Priming the Pump:
How TRS-80 Enthusiasts Helped Spark
the PC Revolution


  -- From Chapter Three:
David’s Story

     

One day I stopped at one of my favorite places, Radio Shack, just to hang out and see what was new. The manager mentioned to me that Radio Shack was coming out with a computer. He had a poor quality photocopy of the specs. I remember it started something like:

“Why use the Z80 microprocessor? Because it beats the others hands down.”

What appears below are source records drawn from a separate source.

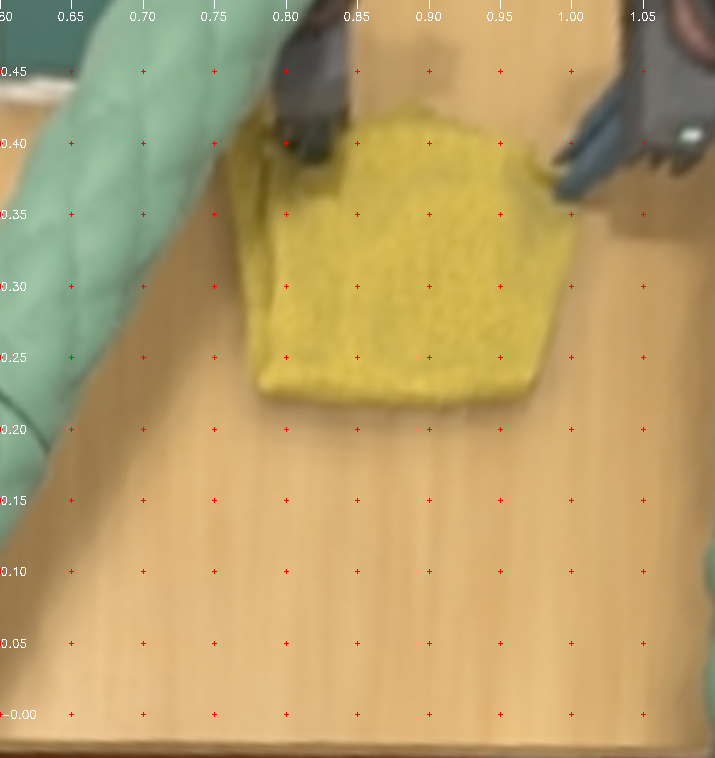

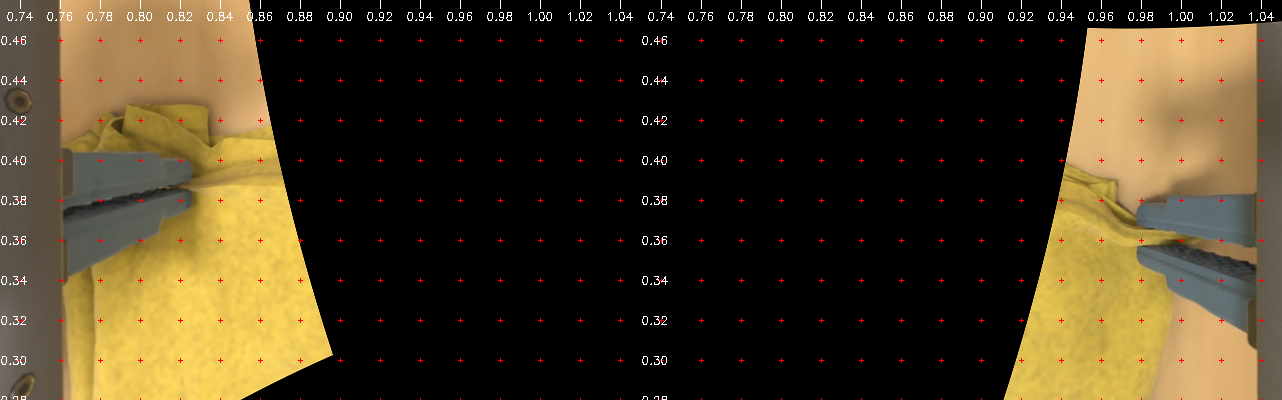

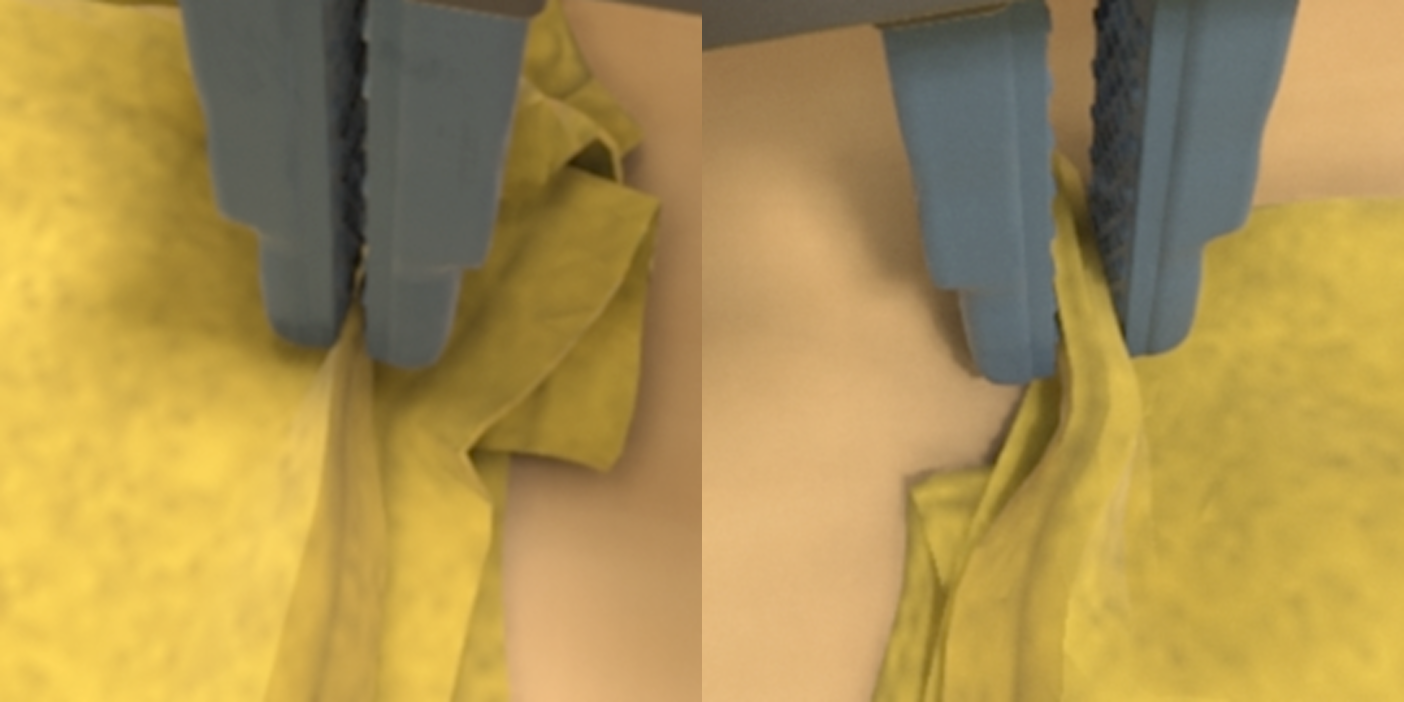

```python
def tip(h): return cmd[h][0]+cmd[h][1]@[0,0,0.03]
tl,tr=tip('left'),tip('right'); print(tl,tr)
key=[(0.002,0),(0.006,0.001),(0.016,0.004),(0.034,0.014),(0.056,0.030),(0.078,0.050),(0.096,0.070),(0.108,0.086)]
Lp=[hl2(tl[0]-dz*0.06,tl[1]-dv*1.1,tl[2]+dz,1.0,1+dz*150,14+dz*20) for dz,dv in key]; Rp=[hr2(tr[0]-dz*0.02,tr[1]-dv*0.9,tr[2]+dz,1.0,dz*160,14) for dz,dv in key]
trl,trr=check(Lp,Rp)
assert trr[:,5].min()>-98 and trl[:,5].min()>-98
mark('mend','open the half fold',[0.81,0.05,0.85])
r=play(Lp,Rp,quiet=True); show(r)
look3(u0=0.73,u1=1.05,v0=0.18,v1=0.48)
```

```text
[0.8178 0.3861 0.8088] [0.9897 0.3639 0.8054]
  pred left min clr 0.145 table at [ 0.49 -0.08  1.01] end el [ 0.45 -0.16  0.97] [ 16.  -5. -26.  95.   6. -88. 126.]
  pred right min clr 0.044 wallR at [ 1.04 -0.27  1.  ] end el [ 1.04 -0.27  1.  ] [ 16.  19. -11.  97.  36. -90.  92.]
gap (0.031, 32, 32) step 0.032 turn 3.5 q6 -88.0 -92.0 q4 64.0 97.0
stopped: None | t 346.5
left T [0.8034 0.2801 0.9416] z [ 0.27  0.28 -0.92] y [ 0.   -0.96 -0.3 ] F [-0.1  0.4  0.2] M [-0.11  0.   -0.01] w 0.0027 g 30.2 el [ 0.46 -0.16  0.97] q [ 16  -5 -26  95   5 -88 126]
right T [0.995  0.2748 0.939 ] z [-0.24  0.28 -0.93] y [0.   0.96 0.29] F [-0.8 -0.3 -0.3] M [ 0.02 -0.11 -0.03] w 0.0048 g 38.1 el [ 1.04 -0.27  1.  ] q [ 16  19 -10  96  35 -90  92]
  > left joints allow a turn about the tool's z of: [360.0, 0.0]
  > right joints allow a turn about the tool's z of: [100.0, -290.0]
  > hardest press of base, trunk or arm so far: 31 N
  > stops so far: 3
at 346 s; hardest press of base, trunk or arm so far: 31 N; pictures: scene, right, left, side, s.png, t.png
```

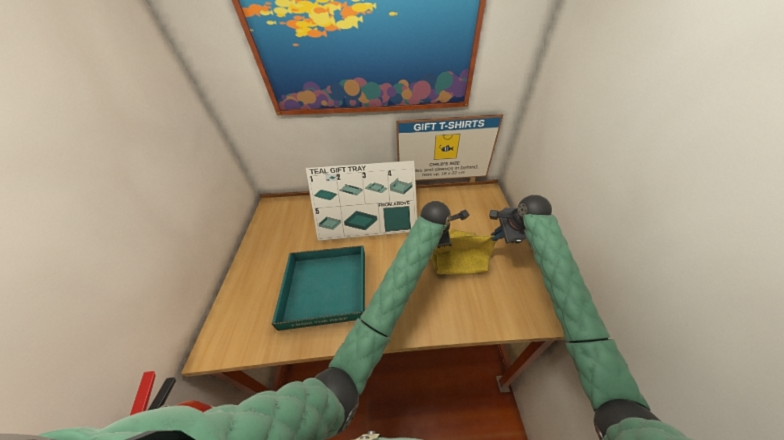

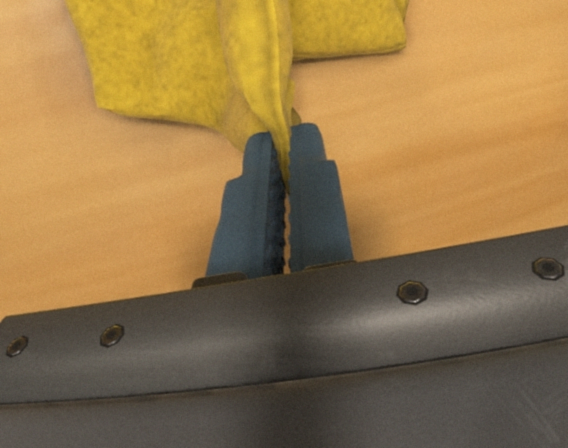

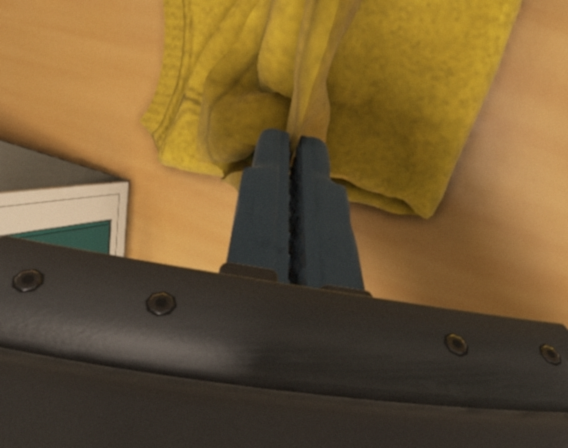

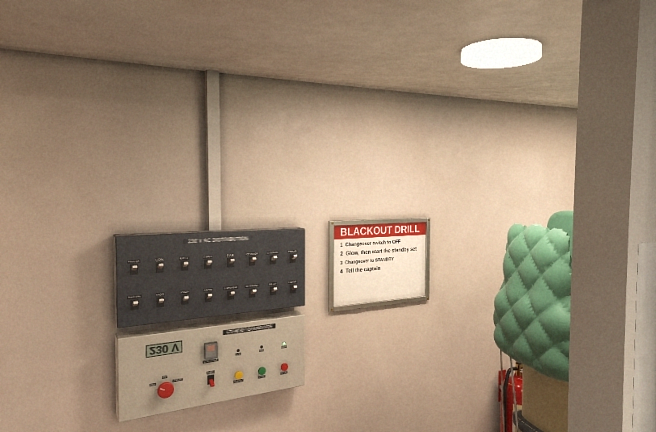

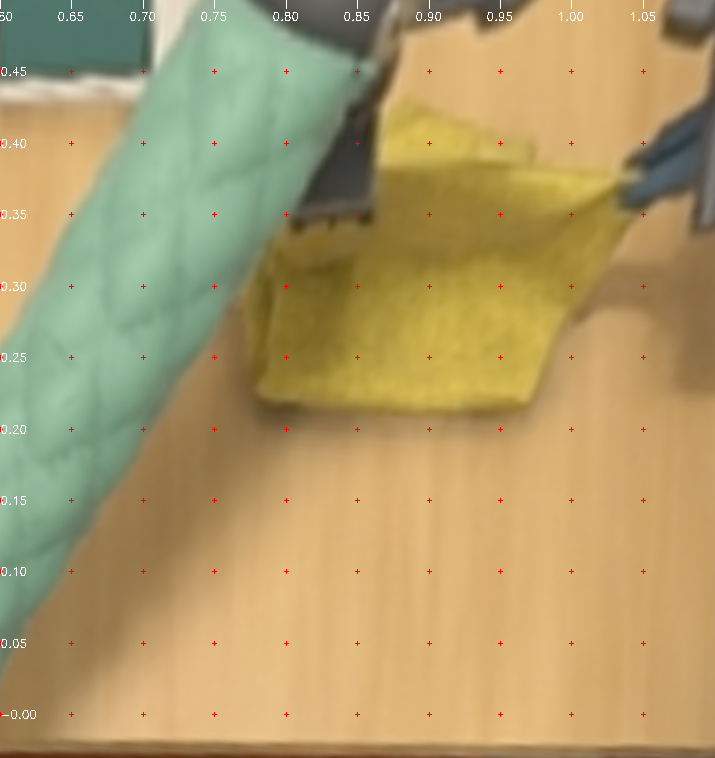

It went on in that vein, but if you waded through the technical description, it was clear that this computer would come with a tiny BASIC ROM and 4K of memory and it included a monitor for about the cost of the original bare bones Altair. I didn’t know why it was important that the computer was going to use “dynamic” rather the “static” memory, but the whole package sounded like what I was waiting for. Four thousands bytes of RAM was considered a lot to come with the computer then, but eventually I’d have a wristwatch with more memory than that. A few months later, actual examples of the computer began appearing in local Radio Shacks.

The TRS-80 looked cheap, but it was a good kind of cheap… a Model T kind of cheap. Besides, compared to the Altair, it looked like a well-designed consumer product. The Apple II and the Commodore PET were available by then, I think, but the PET had this tiny keyboard and the Apple used a TV set as a monitor and was way more expensive when you added up the cost of the add-ons you needed.

The TRS-80 was close by. When you walked into a Radio Shack, there it was displaying the “Ready” prompt. What it was ready to do was have you type in a Level I BASIC program. The machine fascinated me. David Lien’s excellent manual was usually sitting beside the machine.

There were almost no programs. It came with Backgammon and Blackjack. That was the “bundle.” If you wanted the computer to do anything else, you had to program it. In a very short time, the computers in the store were running short programs that some customer or store employee had typed into the computer and saved on cassette. I played a gun game where you used the arrow keys to raise or lower a gun and then the spacebar to shoot at the only other thing on the screen... another gun. A second player could then try to shoot back, but most times, I was also the second player.

If you were curious about programming, you could press the BREAK key, which would stop the program, and then you could type “LIST.” This command would print the program on the screen. If the program was longer than 16 lines, it would scroll until it reached the end. BASIC programs have sequential line numbers, so if you wanted to see only the first part of the program you might type LIST 10-100 to show only the lines from 10 to 100. The command CLS was also handy because it would cause the screen to clear as would pressing the “CLEAR” key. Computers were not common back then so just watching it print programs on the screen was fascinating.

By looking at these programs and trying the modify them, and by writing little programs yourself, you could learn to program in BASIC. Radio Shacks were everywhere. When one store became too crowded or its management looked like it was about to run out of patience with you, it was off to another store.